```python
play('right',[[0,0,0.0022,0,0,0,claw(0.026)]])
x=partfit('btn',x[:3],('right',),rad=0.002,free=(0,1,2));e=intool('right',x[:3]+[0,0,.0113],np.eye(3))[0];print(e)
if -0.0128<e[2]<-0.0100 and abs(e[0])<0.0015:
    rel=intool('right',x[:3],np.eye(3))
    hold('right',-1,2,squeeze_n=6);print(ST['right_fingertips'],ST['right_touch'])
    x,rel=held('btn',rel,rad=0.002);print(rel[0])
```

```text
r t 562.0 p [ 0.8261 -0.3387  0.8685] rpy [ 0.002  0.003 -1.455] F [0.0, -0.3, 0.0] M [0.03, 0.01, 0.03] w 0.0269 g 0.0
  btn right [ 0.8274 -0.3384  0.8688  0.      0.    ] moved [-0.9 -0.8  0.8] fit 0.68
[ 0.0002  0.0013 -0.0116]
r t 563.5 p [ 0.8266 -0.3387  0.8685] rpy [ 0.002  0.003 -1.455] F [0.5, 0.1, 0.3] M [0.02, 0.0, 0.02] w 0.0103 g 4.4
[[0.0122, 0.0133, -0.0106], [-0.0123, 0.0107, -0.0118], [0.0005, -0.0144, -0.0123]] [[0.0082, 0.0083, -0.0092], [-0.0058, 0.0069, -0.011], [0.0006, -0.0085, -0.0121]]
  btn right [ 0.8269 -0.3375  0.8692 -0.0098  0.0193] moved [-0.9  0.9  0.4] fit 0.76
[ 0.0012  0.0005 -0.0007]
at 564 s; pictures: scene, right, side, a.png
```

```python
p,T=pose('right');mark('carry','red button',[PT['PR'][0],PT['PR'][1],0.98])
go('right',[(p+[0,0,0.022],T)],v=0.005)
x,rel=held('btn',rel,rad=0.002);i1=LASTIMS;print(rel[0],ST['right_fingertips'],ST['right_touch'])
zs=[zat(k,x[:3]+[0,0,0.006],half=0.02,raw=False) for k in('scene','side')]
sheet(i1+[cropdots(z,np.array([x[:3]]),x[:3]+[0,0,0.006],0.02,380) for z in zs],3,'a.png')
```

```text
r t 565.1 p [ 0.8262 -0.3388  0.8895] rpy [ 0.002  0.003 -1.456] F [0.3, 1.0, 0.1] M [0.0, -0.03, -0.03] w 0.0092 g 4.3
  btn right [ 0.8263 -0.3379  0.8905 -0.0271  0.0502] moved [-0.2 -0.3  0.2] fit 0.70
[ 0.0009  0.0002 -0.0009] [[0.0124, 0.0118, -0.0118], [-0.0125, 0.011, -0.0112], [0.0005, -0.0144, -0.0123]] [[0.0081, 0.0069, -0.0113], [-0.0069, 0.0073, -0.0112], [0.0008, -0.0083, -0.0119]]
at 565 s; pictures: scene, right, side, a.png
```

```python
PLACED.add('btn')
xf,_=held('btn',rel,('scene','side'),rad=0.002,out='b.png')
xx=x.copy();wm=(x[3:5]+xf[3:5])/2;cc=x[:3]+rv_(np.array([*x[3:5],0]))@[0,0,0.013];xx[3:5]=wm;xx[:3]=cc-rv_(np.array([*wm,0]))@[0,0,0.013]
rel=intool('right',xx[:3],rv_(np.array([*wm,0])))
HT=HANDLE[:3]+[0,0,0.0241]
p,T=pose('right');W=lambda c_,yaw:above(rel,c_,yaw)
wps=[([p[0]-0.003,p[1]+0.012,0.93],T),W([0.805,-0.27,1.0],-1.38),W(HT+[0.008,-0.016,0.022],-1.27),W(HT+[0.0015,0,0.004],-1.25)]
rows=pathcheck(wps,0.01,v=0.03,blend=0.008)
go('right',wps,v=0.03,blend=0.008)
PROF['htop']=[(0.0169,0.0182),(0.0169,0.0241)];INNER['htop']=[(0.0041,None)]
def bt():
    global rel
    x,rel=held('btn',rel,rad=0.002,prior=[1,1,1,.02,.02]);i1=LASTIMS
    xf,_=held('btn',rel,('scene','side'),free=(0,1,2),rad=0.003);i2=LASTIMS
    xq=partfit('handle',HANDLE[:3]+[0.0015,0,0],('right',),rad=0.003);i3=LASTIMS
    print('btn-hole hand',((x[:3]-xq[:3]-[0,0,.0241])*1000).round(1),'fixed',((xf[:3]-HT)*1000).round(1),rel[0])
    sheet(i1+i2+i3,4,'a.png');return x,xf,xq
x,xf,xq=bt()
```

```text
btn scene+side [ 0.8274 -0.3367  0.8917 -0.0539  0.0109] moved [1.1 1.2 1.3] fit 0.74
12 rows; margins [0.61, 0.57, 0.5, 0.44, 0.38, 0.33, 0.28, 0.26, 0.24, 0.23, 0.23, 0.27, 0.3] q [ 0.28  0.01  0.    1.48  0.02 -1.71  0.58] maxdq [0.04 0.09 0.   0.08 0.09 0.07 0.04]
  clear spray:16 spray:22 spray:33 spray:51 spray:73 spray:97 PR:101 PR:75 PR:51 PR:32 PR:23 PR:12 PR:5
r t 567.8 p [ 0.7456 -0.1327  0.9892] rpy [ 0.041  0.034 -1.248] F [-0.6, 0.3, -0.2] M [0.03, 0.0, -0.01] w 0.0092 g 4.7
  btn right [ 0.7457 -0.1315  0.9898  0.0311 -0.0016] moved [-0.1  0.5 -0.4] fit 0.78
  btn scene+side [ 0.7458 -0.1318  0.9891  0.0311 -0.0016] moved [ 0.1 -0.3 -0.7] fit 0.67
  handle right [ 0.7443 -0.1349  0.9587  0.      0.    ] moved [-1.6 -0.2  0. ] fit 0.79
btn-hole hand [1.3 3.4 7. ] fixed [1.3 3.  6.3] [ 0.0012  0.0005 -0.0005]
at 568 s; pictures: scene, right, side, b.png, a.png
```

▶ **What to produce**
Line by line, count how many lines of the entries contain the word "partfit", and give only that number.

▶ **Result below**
2